Fri, March 22, 2:30 to 3:45pm, Baltimore Convention Center, Floor: Level 1, Exhibit Hall B

Integrative Statement

The quality of parenting has a tremendous influence on children’s lives. This raises the question of how parenting is shaped. Are differences in parenting behavior mainly accounted for by genetic or environmental factors? We used a child-based twin design to estimate the relative weight of genetic and environmental factors in explaining the variance in two dimensions of parenting, sensitive responsiveness and sensitive discipline.
Positive and negative parenting behaviors have been shown to be transmitted over generations. (Belsky et al., 2005; Chen et al., 2008; Seay, Jahromi, Umaña-Taylor, & Updegraff, 2016), and this transmission may be partly explained by heritability of parenting behavior. Genetically informative studies can provide estimates for the influence of genetic, shared environmental, and non-shared environmental factors on parenting. Child-based twin designs compare parenting behaviors in parents of MZ twins and DZ twins. The extent to which parenting behavior toward MZ twin siblings is more similar than parenting behavior toward DZ twin siblings indicates genetic influences on parenting because of genetically influenced characteristics of the children that affect parenting behaviors. A meta-analysis of 27 studies with child-based twin designs yielded estimates for genetic, shared environmental, and non-shared environmental influences on parental warmth, control, and negativity (Klahr & Burt, 2014). However, most of the child-based twin studies used questionnaire measures of parenting, and may reflect parental ideas about (ideal) parenting rather than their actual parenting behavior.

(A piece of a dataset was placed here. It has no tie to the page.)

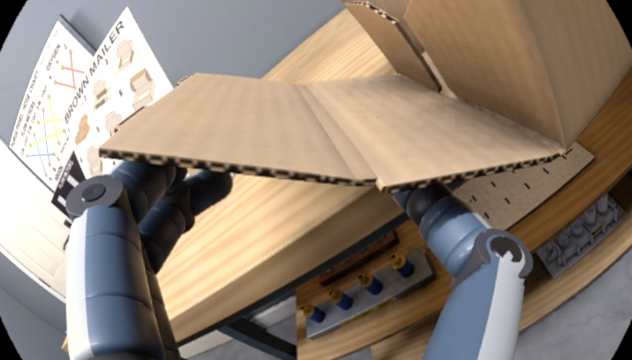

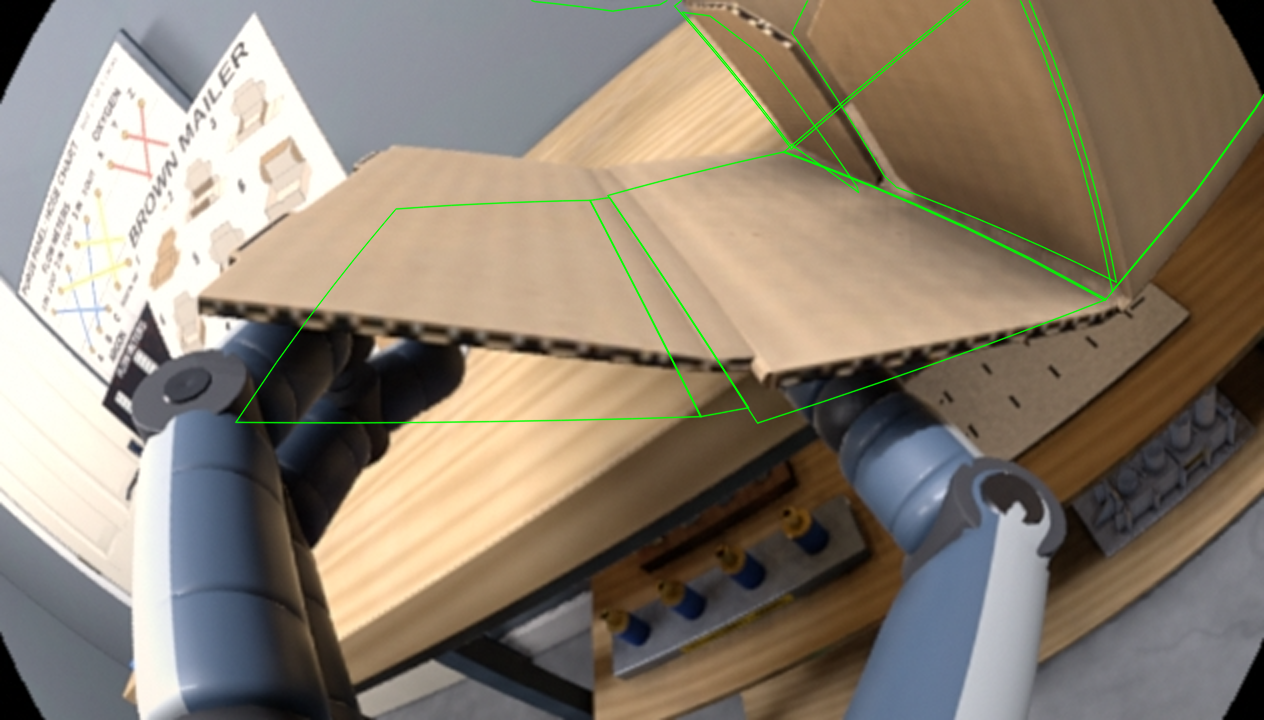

In the current study we used observational data on parental sensitivity and discipline in 214 parents (428 children, 48% boys, mean age 3.8 years, SD = 0.8). About half of the twins were monozygotic. Parents were observed with each child separately. Sensitivity was observed during a ten minute structured play situation (a computerized version of the Etch-A-Sketch game) using the revised Erickson 7-point rating scales for supportive presence and intrusiveness. Parental discipline was observed in a don’t touch task (Van der Mark, Bakermans-Kranenburg, & Van IJzendoorn, 2002). Again, parents performed the task twice, once with each child. The order of the children was random between families. Coders never rated the same parent twice. All intercoder reliabilities were adequate.

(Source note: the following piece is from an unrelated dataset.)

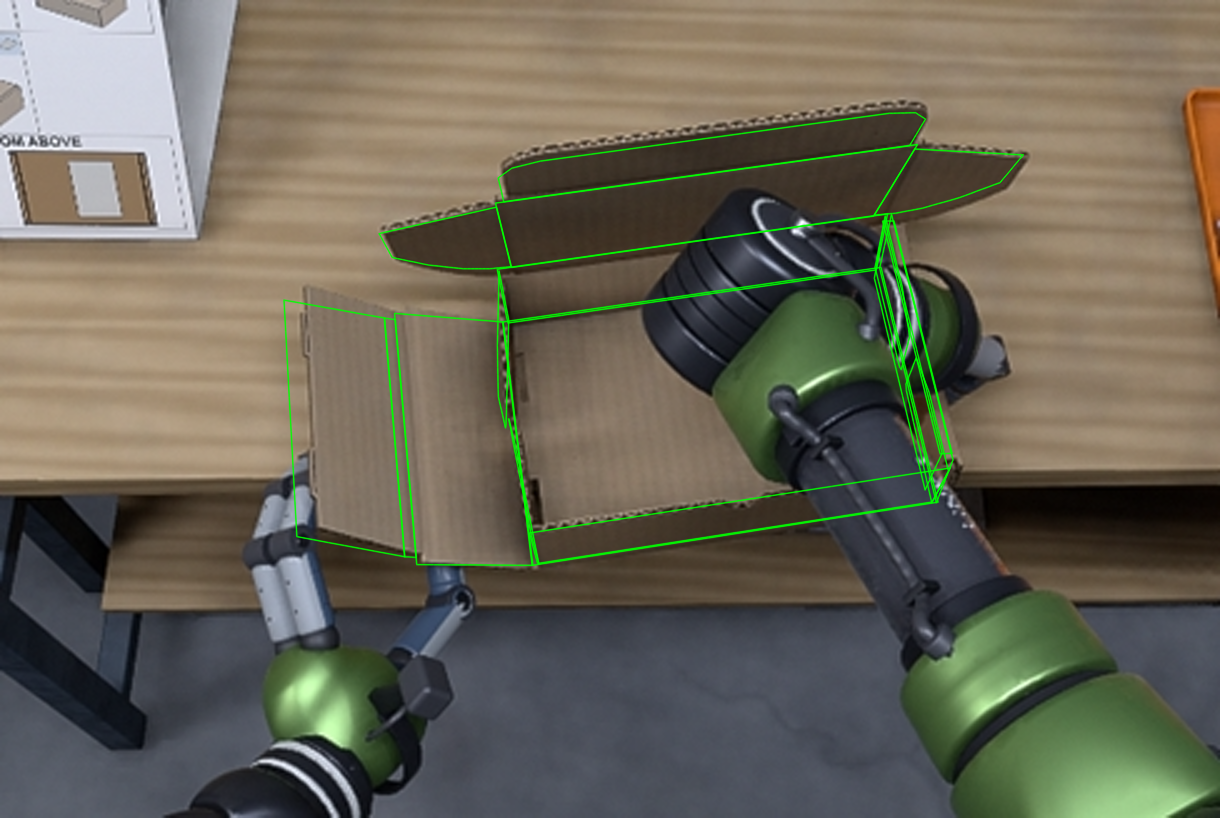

Parental sensitivity and sensitive discipline were moderately correlated (.30-.37). Sensitivity and sensitive discipline towards the two twin siblings were also correlated (.55- .60). Genetic modelling revealed that shared and unique environmental factors explained the variance in parental sensitivity, with a negligible role for heritability. However, heritability accounted for around 60% of the variance in parental discipline, implying that children’s genetic makeup may elicit certain parental discipline behaviors, representing child-driven genetic influences on parenting. Non-shared environmental effects, which explained less than half of the variance in both sensitivity and sensitive discipline, reflect differential parental treatment of siblings for reasons unrelated to the children’s genetic similarity, and they include measurement error. Implications of these findings, especially in relation to child-based effects on parental sensitive and harsh discipline, will be discussed.